Там, у самого начала, стояла не парадно белая мраморная, а скорее, гипсовая арка – как бы часть какого-то виадука. Там, под этими известняковыми сводами, ютились лавочки – скорее, просто продажа чего-то: кваса, пряников, может быть, дешевых ракет.
Прощай, дорога на Ланжерон, прощай!
Сначала папа, двоюродный брат Толя и еще какой-то господин играли у Робина на бильярде и пили пиво. Мне было ужасно приятно смотреть, как они пьют пиво.
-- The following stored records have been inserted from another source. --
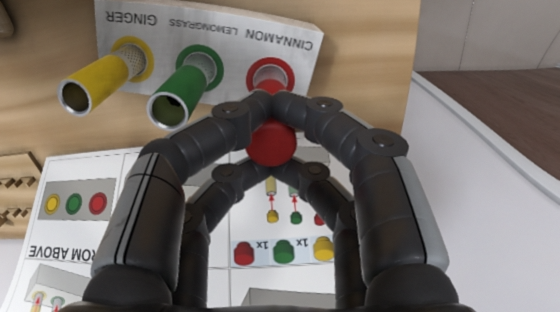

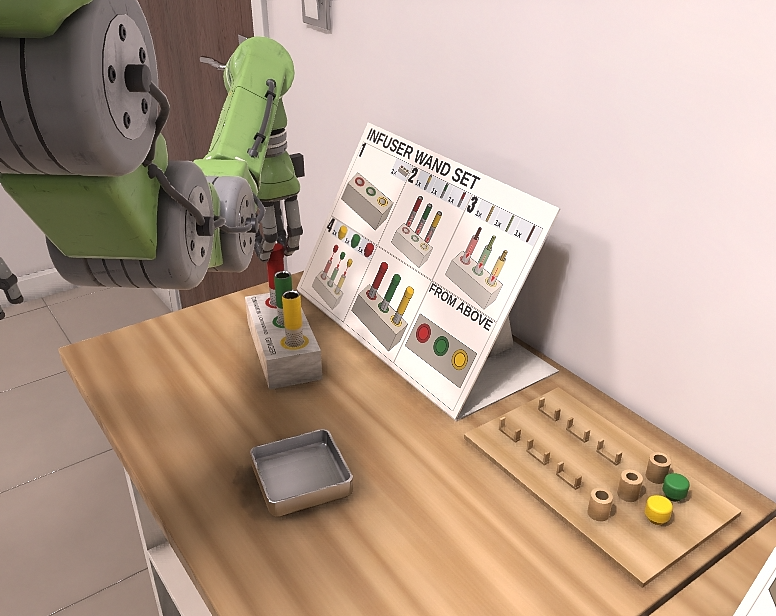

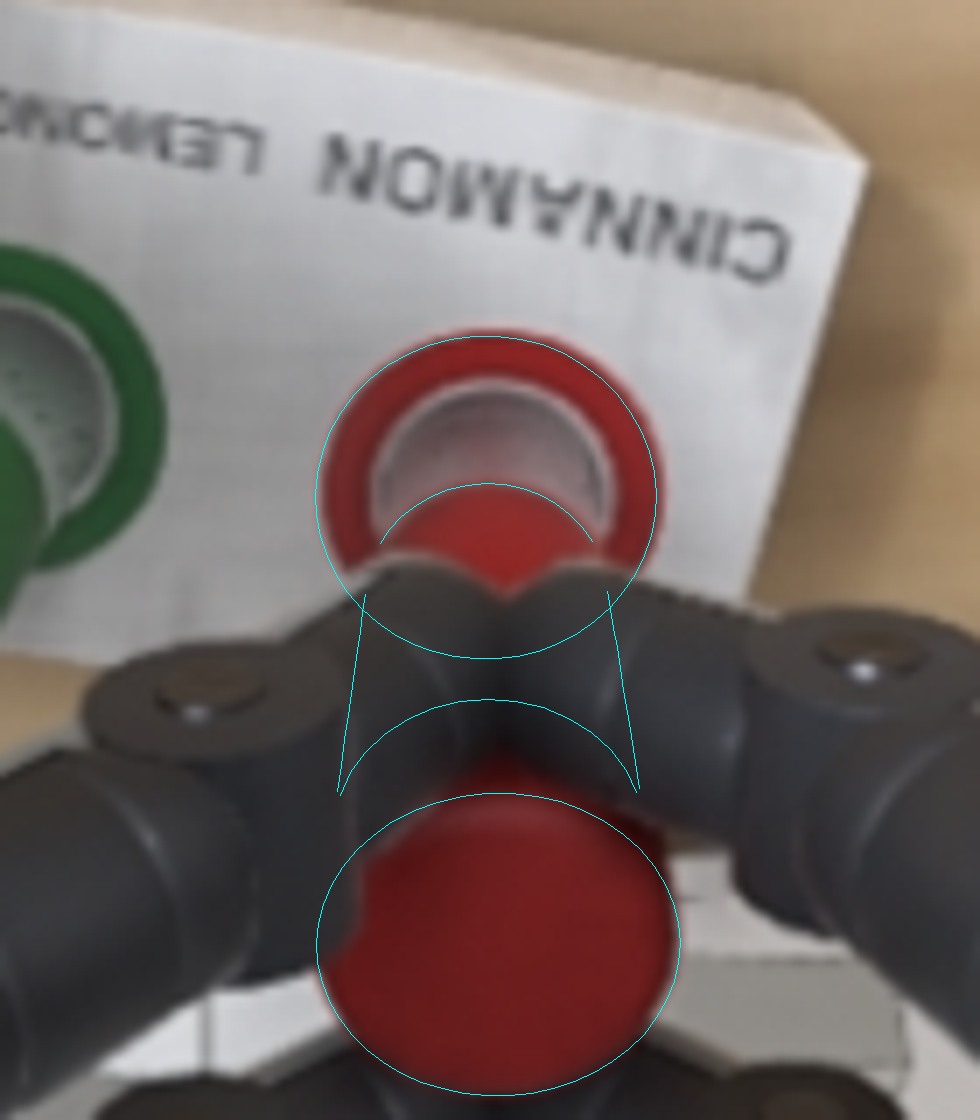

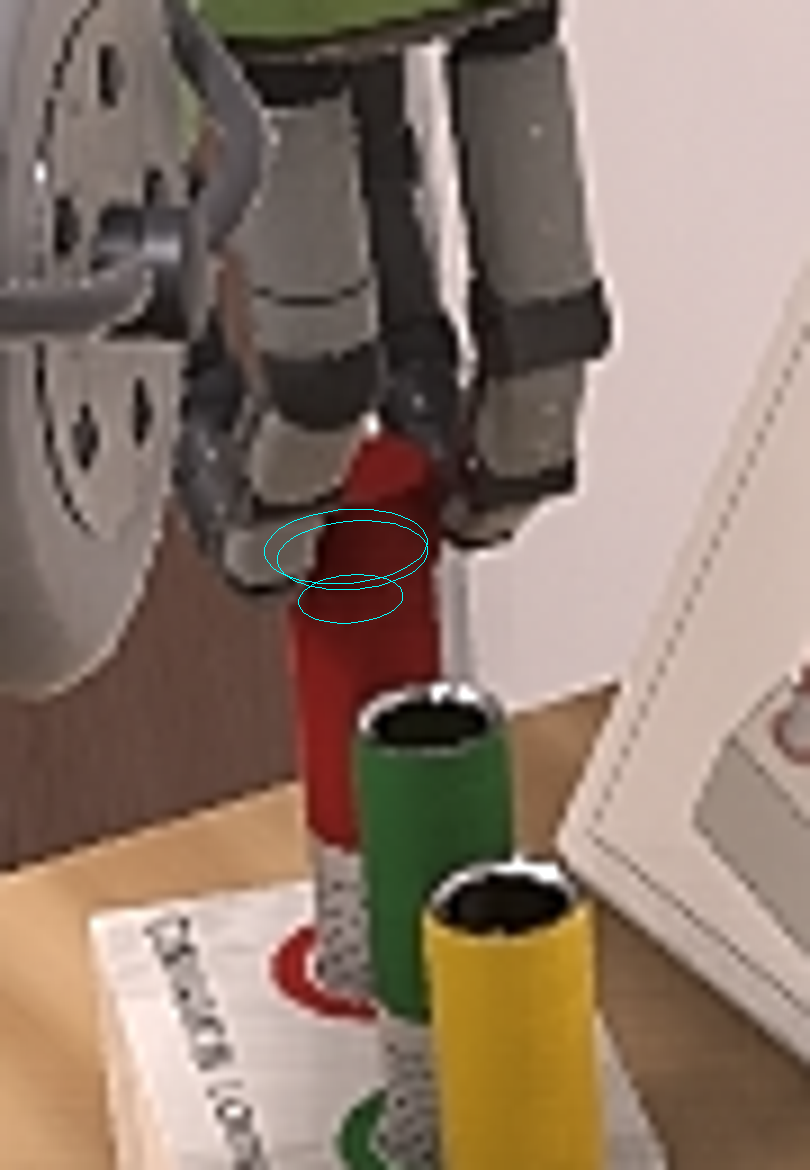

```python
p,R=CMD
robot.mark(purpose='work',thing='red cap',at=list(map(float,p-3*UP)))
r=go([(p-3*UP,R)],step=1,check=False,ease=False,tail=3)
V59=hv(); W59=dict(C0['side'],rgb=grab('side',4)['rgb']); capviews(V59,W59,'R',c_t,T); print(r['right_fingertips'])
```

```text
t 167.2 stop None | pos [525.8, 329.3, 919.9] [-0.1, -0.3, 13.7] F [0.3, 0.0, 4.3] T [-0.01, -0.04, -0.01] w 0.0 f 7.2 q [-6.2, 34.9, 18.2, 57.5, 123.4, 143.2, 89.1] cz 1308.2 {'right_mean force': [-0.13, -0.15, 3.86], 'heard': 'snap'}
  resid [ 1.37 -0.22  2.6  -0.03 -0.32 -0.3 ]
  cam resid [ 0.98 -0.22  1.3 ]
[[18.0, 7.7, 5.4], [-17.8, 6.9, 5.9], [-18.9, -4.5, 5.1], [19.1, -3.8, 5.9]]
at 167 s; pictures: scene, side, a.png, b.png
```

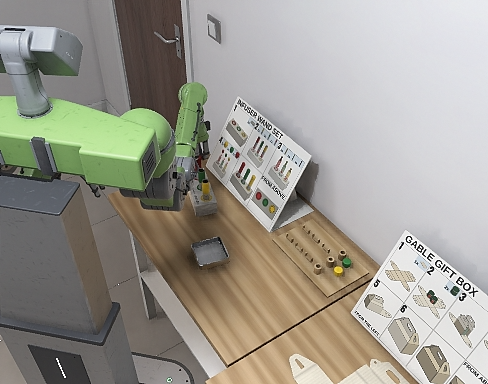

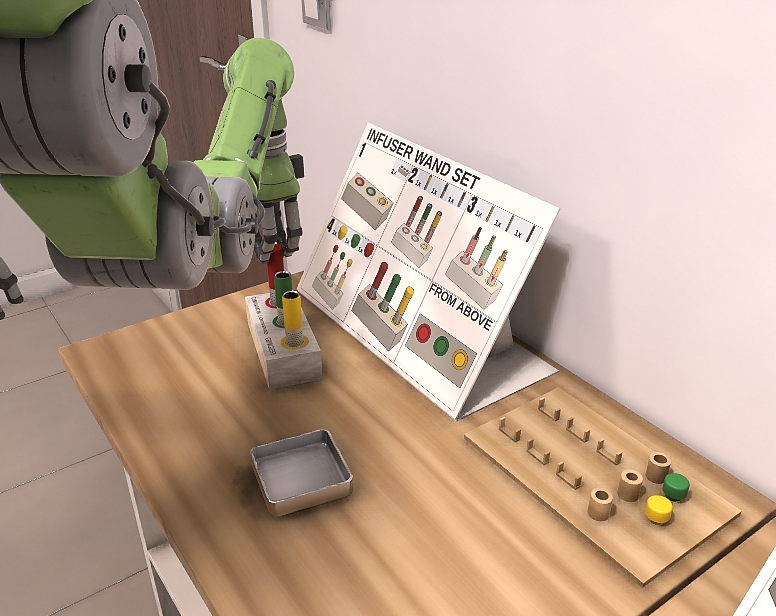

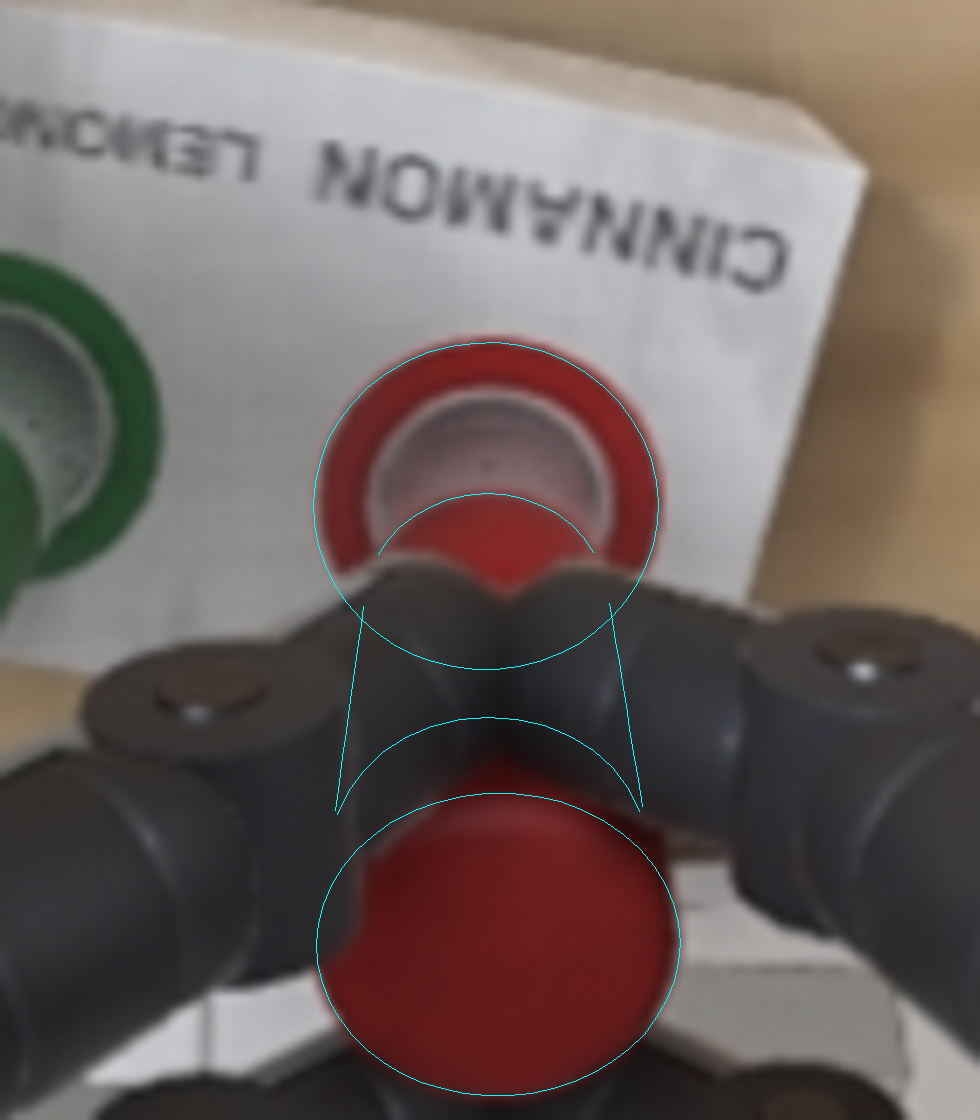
Мне вовсе не хотелось самому выпить – наоборот, пиво всегда говорило мне о касторке, – но видя, как они топят в стаканах усы, потом вздрагивавшие под тяжестью пены, я завидовал им – мне скорее хотелось стать взрослым.
Неся продолговатую картонную коробку, группа быстро шла по гравию. По тому, как они размахивали руками, как быстро переставляли ноги, как говорили разными голосами, чувствовалось, что совесть у них нечиста, что это – жулики.
Впереди ждал их деревянный непокрытый стол, окруженный толпой детей, среди которых стоял и я.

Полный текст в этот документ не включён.